Richard Mwanza, Head of Mixing at Tribal Textiles, explains the process. “We begin with the cutting, sewing and fraying of one-hundred percent cotton fabric. Individual designs are drawn with a starch solution then sun-dried. Then all the designs are hand-painted, using our many colourways. Some of our artisans draw their designs directly on the fabric – this is a highly skilled technique that takes years to perfect.” He stops to chat with Mambwe Ngoma, Head of Painting, another Tribal Textiles veteran who’s stirring a pot of red paint.

“Then it’s the cooking process which is done in an industrial oven - this makes the textiles colour fast and washable. After cooking, each piece is rinsed and hung up to dry in the sunshine. Then the starch is carefully removed to reveal the designs. There are three more processes - sewing, pressing and packing.”

The busy Mfuwe workshop, and their beautiful showroom, is open for free tours (Monday to Saturday morning) where you can watch how the textiles are made and meet the friendly artisans who create them.

The showroom is filled with their beautiful textiles and is a must-visit if you’re on safari in South Luangwa. But be warned: you will spend your childrens’ inheritance on things of beauty you didn’t know you needed!

Immerse yourself in Zambian culture and experience an Art Safari in Tribal Textiles’ workshop where you’ll toil alongside a skilled artist who’ll show you how to paint your own cushion cover or tablecloth. It’s a great alternative for those looking to do something different to game drives.

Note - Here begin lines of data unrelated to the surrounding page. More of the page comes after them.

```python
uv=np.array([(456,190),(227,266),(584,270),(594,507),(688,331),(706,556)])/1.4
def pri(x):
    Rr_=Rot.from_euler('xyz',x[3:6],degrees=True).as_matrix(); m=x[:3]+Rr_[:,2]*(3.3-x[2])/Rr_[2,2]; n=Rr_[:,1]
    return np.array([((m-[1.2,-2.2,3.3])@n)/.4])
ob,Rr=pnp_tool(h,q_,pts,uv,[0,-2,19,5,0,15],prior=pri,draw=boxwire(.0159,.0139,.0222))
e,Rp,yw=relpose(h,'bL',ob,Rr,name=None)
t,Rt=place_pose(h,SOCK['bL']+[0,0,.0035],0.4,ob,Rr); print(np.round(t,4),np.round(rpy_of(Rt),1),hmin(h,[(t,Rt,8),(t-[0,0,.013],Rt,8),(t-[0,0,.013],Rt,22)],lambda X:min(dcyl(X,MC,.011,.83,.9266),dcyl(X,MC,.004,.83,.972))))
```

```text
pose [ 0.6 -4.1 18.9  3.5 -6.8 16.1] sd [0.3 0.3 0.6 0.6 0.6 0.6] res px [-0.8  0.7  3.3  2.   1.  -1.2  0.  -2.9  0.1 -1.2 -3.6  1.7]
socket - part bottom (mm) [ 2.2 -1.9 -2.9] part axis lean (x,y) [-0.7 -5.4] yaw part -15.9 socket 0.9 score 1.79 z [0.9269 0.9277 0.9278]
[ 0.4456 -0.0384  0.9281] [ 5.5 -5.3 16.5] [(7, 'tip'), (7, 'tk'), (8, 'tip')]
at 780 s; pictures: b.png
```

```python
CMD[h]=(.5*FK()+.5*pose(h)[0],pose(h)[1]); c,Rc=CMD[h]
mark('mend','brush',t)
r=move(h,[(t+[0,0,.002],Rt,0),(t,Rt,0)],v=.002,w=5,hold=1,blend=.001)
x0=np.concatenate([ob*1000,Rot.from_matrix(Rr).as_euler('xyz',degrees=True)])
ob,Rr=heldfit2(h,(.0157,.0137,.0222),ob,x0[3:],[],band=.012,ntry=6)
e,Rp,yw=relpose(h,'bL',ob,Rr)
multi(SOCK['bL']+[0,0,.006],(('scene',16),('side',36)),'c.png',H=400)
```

Tribal Textiles, one of the leading employers in the area, provides sustainable employment and valuable training in a region where jobs are scarce. The talented craftsmen and women have helped make this sociably responsible company a global success; as such the company is able to support the Malimba Community School in Mfuwe.

Just a little way from the workshop is the school, which started life as a mud hut, before being developed into an educational facility large enough to teach 450+ five to seventeen-year olds. Income generated by the sale of Tribal Textiles products around the world keeps the school running.

In recent years Tribal Textiles began a recycling business, turning glass bottles into jewellery and decorative homewares. They plan to set up a large-scale recycling centre to process some of the reusable waste generated in the Luangwa Valley; which is a further opportunity to train and equip additional artisans with the skills and tools required to make saleable products from waste materials.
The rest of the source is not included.